From everlasting times ‘til now,
To storied lands, we all must bow;
Where magic rings within our souls
And as we shatter, we are whole.
This is the night to join the Dance,
Partake in all-renewing trance;
Where worlds within and out are One,
Our sacred journey now begun.
To greet the ones we loved before,
Our kith and kin from days of yore,
Forgiven foe and long-lost friend –
We dwell among you yet again.
For now the worldly veils are thin,
Where hope and healing can begin.
Our deeds are done; the hour is late
To rest within the arms of Fate.
By fin and feather, leaf and bark,
As sun now banks to sheltered spark;
This year of trial and joy is past
Within the Circle we have cast.
And as the light around us fades
In golden shadows through the glade,
Like distant echoes down the hall,
We answer Samhain’s ancient call …

The photo is of roasted dandelion root ‘coffee’ and some wild fennel seed/acorn flour/wild black walnut biscotti.
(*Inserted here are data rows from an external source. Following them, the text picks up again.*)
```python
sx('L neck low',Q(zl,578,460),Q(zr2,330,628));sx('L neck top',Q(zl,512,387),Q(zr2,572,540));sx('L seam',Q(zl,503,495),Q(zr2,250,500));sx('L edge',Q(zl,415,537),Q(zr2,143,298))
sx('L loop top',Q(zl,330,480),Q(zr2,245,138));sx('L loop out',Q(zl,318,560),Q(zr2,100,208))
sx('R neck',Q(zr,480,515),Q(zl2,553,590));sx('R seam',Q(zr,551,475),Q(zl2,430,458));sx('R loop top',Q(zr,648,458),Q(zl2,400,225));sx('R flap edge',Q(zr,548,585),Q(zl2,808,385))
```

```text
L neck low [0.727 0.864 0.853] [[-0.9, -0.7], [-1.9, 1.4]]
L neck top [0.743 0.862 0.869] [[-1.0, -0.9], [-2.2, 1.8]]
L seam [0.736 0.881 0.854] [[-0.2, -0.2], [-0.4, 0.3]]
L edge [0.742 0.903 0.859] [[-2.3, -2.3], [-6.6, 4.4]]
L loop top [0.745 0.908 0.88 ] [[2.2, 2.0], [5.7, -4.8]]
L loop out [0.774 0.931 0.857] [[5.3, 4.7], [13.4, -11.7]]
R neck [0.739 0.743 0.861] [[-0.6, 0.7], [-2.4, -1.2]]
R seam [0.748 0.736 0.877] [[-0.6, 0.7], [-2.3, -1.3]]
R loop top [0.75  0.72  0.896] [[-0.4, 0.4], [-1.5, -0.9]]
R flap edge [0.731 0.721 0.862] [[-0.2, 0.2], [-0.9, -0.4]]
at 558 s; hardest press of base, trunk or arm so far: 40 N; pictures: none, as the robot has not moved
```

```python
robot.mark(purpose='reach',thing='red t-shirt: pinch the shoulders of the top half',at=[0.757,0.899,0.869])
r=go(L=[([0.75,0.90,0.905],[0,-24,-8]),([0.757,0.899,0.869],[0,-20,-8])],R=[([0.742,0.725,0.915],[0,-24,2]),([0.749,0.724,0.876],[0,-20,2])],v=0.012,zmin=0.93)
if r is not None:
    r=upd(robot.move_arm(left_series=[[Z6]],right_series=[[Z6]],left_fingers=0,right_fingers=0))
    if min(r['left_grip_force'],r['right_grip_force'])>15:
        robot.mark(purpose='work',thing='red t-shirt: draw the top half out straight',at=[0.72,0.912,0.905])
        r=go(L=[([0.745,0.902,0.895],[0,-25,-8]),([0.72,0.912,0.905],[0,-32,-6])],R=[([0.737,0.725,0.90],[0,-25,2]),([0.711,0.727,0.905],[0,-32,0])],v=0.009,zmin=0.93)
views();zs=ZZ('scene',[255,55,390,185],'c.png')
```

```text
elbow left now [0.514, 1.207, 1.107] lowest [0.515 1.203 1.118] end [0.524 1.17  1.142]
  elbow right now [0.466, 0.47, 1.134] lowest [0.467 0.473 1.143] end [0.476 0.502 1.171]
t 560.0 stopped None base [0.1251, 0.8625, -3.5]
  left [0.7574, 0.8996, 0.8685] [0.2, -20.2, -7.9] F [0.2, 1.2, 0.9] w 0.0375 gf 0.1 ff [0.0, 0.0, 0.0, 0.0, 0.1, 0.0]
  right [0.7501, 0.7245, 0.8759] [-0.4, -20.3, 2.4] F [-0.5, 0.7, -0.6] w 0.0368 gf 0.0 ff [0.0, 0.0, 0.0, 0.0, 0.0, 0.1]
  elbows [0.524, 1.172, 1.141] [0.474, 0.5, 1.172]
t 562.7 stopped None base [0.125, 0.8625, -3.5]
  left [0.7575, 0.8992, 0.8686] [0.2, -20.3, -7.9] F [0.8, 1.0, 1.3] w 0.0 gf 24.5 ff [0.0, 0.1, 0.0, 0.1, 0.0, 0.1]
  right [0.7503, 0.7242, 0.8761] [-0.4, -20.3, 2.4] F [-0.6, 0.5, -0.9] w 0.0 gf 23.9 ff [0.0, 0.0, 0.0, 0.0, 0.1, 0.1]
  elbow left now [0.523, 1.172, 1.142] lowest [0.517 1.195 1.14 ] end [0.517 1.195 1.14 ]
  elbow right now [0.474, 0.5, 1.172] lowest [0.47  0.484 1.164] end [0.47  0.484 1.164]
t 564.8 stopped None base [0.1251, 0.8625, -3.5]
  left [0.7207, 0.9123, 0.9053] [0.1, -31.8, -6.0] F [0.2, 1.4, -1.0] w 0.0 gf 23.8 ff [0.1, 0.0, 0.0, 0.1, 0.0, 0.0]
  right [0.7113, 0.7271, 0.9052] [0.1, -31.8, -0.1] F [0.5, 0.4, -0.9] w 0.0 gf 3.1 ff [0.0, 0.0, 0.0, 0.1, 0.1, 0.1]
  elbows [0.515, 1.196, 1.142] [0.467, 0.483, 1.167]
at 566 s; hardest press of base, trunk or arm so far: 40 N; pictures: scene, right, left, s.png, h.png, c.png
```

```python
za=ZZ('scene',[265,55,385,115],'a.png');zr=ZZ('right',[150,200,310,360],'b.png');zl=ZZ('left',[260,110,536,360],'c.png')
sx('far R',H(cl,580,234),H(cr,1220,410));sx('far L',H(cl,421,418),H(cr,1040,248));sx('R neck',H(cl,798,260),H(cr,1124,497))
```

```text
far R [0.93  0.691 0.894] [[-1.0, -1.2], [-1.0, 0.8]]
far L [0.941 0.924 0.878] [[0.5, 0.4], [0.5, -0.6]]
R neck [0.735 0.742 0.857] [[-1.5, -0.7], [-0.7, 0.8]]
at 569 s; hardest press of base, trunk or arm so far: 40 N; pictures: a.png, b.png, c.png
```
I hope you are able to sit with some warm drinks and treats with friends and family. That you give your children gifts of the sweetness of life. May you enjoy the dance between the dark and the light!

Prick or Treat
Happy Halloween! I couldn’t resist the title. Looking for some sweet treats for Hallowmas? Would you like to honor and feed your ancestors with some wild treats? Here are a few ideas. The first is a delicious prickly pear cheesecake, that really held its beautiful fuchsia coloring during cooking. Second is a prickly pear fruit sorbet, containing no added sugar or egg whites. You simply freeze prickly pear juice, stirring occasionally during the freezing process, for a really simple and yummy dessert or palate cleanser. Fun to save the prickly pear fruit shell and fill it with sorbet…bummer the picture turned out crummy.
Prickly Pear Cheesecake
Crust
1 1/2 c almond crunchies (*see below), or graham cracker crumbs
6 T butter
1/4 c sugar
Cheesecake
1 # cream cheese
1/2 c sugar
3 eggs, separated
1/4 c unbleached white flour
2 t lemon juice
1 t lemon rind
1 t vanilla extract
1/2 c heavy cream
1 c prickly pear juice, cooked down/reduced to 1/4 c
*To make ‘almond crunchies’ I soaked almonds in water for 12 hours, drained and pureed with cinnamon and vanilla. This was then spread onto dehydrator sheets and thoroughly dried. Butter your pie pan and press in crust mixture. Take one cup of pure prickly pear juice and reduce over low heat to 1/4 cup. Preheat oven to 300°. Put cream cheese, sugar, and egg yolks into mixing bowl and cream them together. Beat egg whites and fold into creamed mixture. Add remaining ingredients, pour into pie pan, and bake at 300° for roughly 40 minutes. Rotate 1/2 way during the baking process.

Prickly Pear Sorbet
Take freshly processed prickly pear juice and pour into bowl or pan. Only fill to about 2” deep. Stir roughly once per hour until you have a smooth and slushy consistency.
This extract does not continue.